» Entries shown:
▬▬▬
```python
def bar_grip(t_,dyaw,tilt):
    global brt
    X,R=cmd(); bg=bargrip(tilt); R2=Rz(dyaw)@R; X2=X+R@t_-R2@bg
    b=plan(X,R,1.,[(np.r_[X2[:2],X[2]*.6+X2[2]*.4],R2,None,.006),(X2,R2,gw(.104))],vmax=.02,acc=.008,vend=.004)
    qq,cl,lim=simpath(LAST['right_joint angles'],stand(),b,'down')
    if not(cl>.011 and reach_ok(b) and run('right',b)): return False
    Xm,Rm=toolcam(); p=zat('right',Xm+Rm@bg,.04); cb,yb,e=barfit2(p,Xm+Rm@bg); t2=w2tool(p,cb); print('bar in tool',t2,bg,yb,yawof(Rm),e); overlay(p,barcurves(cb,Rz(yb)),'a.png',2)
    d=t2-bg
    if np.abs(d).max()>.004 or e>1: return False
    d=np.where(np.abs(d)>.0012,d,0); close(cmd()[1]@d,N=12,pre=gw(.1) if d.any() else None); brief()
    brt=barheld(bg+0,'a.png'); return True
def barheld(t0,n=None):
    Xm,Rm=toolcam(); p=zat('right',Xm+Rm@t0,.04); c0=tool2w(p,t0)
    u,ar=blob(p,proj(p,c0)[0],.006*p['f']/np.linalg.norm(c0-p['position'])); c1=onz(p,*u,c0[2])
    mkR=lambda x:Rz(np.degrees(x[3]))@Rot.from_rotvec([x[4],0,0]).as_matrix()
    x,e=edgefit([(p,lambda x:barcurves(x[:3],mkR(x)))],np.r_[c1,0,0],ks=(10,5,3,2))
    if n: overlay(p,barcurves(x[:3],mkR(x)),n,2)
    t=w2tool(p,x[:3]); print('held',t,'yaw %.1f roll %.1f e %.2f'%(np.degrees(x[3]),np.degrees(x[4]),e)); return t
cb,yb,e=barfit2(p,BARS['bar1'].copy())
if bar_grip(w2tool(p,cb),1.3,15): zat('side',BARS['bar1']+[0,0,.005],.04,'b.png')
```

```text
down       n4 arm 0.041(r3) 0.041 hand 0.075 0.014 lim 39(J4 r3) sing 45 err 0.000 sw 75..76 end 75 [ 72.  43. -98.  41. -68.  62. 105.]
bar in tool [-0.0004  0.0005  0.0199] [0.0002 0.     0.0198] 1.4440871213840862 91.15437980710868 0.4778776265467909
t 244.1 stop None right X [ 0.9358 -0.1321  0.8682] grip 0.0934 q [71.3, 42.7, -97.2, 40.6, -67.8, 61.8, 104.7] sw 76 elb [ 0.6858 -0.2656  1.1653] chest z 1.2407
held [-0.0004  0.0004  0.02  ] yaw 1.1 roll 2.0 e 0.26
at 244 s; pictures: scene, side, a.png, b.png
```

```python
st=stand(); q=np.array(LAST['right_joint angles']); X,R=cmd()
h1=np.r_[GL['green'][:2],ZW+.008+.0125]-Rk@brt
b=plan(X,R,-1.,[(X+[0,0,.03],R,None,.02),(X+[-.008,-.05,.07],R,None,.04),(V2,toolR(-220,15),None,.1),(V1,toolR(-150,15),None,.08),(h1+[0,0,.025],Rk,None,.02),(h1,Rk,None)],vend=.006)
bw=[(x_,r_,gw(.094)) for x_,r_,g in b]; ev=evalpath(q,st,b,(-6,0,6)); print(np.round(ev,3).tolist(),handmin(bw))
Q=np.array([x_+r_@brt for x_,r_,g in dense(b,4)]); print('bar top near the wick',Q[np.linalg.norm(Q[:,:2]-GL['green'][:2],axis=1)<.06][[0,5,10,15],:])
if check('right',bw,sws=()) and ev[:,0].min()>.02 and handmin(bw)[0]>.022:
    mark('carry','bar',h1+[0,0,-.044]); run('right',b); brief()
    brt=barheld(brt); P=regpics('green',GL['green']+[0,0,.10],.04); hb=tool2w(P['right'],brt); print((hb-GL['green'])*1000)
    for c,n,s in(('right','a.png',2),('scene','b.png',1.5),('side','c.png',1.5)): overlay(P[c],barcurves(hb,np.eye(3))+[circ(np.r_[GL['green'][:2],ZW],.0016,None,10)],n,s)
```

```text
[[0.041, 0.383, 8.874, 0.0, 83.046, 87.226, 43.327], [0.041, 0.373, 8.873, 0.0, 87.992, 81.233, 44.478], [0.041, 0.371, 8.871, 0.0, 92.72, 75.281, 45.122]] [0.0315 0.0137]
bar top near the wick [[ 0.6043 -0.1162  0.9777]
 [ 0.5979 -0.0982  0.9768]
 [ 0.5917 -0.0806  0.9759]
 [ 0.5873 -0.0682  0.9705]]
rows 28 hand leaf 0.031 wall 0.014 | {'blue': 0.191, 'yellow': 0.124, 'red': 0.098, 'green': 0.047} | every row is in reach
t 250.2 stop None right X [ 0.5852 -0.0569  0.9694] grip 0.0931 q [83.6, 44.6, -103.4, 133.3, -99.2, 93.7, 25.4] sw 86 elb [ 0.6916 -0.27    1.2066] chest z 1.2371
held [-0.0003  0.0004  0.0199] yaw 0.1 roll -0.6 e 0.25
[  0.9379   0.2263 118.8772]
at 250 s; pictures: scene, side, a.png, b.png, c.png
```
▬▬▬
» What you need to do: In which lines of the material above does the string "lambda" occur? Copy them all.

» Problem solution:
    mkR=lambda x:Rz(np.degrees(x[3]))@Rot.from_rotvec([x[4],0,0]).as_matrix()
    x,e=edgefit([(p,lambda x:barcurves(x[:3],mkR(x)))],np.r_[c1,0,0],ks=(10,5,3,2))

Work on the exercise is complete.